Alberico de Nardis
Oct 4, 2023

From second screeners to free timers: How to engage APAC's mobile gamers

As the demise of third-party cookies shrinks addressable audiences, APAC’s advertisers should set their sights on mobile gaming, opines LoopMe's Alberico de Nardis.

Photo: Unsplash.
Photo: Unsplash.

Are you on the hunt for fresh reach?

As the demise of third-party cookies shrinks addressable audiences, APAC’s advertisers should set their sights on mobile gaming, a well-stocked watering hole of accessible consumers.

The $92.2 billion global mobile gaming app market attracts advertisers for many reasons. These include engagement-boosting formats such as rewarded video ads, brand safety, and the guaranteed viewability of unskippable ads.
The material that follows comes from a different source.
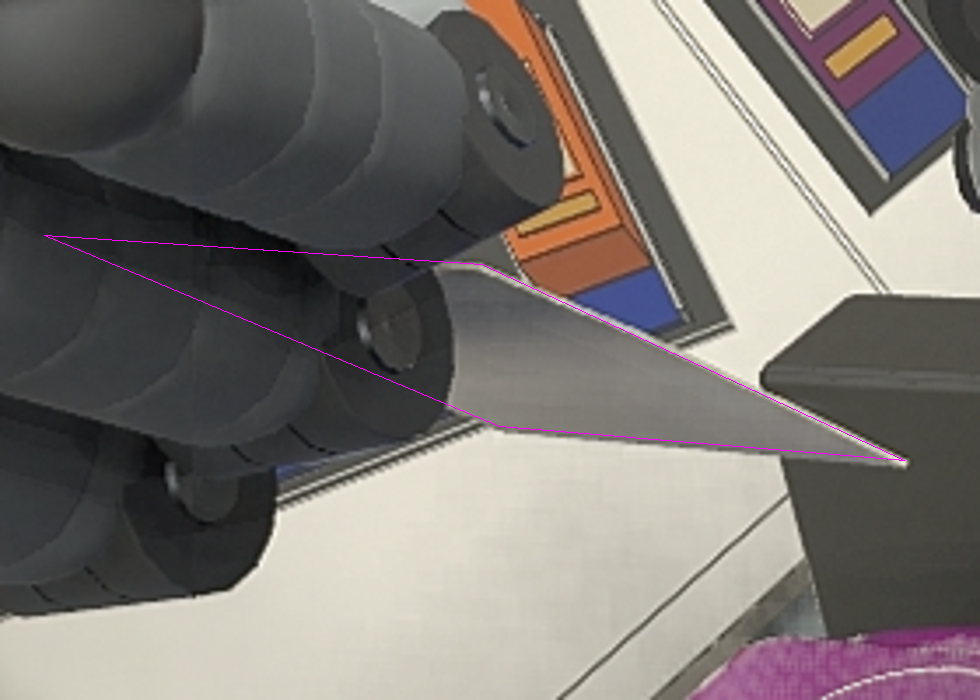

That's not to mention the stronger performance results we consistently see when gaming inventory is included in campaigns—both in terms of media metrics such as clicks and views, but importantly also in real-world metrics like user attention and increased brand uplift.

However, mobile gamers are not a sitting target. In fact, they are quite the opposite. Gamers are leant- in rather than laid-back, choosing to engage and interact with the medium instead of doom-scrolling through a myriad of content. Mobile gamers need to be served timely, unobtrusive, and relevant content, otherwise it risks having the opposite effect to the experience they crave.

The biggest in-game advertising mistake

China, Hong Kong, Indonesia, and Singapore lead the world in time spent chasing a high score. Chinese players alone clock up to 11.3 hours per week compared to a global average of around nine hours.

However, it is a big mistake to equate high consumption with solid engagement. As with any audience, advertisers must align their messaging with gamers' unique interests, preferences, and habits within their campaign execution.

No consumer will warm to a brand that frequently interrupts their game with irrelevant messaging. To avoid this, it is necessary to understand how mobile gaming habits have evolved since the global pandemic.

From time filler to free time activity

Though lockdowns and social distancing led to a surge in mobile gaming as a boredom-beating tool, it fulfils a very different role in a post-pandemic world.

In Singapore, you are increasingly likely to chance upon people tapping away at Coin Master and Monopoly Go! as they wait for the MRT or have a coffee.

Our research into the Singapore market shows that mobile gaming has transformed from a time filler to a free time activity—50% of the country's gamers play when they have spare time during the day, 15% on their commute, and 15% on weekends.

In terms of frequency, over a quarter play more than five times a day, 29% play games between two to four times a day, and only 10% play less than once a day.

Though people in Singapore typically game several times a day, they only play for a short time, with almost a third playing for less than an hour each day, and 37% playing between one and two hours a day.

This identifies an opportunity for brands to regularly connect with passionate users. But ads will only hit the mark with a reliable and up-to-date view of each player's preferences. What type of content will make them act? At what time of day are they most likely to engage?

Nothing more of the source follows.